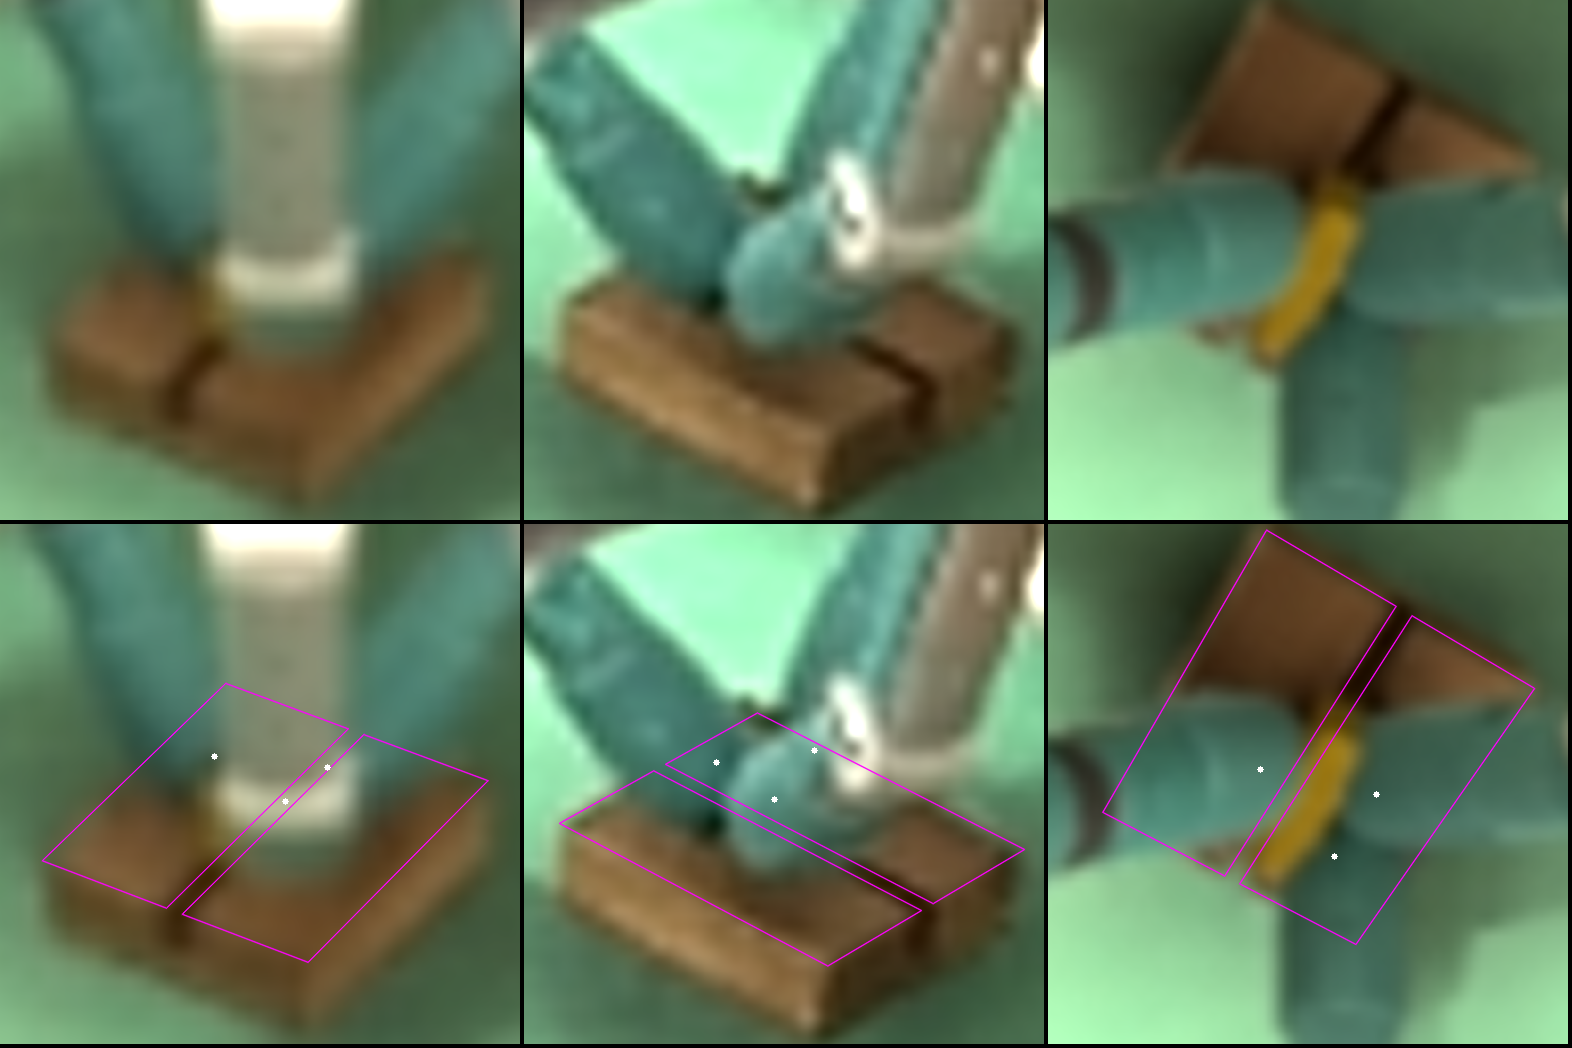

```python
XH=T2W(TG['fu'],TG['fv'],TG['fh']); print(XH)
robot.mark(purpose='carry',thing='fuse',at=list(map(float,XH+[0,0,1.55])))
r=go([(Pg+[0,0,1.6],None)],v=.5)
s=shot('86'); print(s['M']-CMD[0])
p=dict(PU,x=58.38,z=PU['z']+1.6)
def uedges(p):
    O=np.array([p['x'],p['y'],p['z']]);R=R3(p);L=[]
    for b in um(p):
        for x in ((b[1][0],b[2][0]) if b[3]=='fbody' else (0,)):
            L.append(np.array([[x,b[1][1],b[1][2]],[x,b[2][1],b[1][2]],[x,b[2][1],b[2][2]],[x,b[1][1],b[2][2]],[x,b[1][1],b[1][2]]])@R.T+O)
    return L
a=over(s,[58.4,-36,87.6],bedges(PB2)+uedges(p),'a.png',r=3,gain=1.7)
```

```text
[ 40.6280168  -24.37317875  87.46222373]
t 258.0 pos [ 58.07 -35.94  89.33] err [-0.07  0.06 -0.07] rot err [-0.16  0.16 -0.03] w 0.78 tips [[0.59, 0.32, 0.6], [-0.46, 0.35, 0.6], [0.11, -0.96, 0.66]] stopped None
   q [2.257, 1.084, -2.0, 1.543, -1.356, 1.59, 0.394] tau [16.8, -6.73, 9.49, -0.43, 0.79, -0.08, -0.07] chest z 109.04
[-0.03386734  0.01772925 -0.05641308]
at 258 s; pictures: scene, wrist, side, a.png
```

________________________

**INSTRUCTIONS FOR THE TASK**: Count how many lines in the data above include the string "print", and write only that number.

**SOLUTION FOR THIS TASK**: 2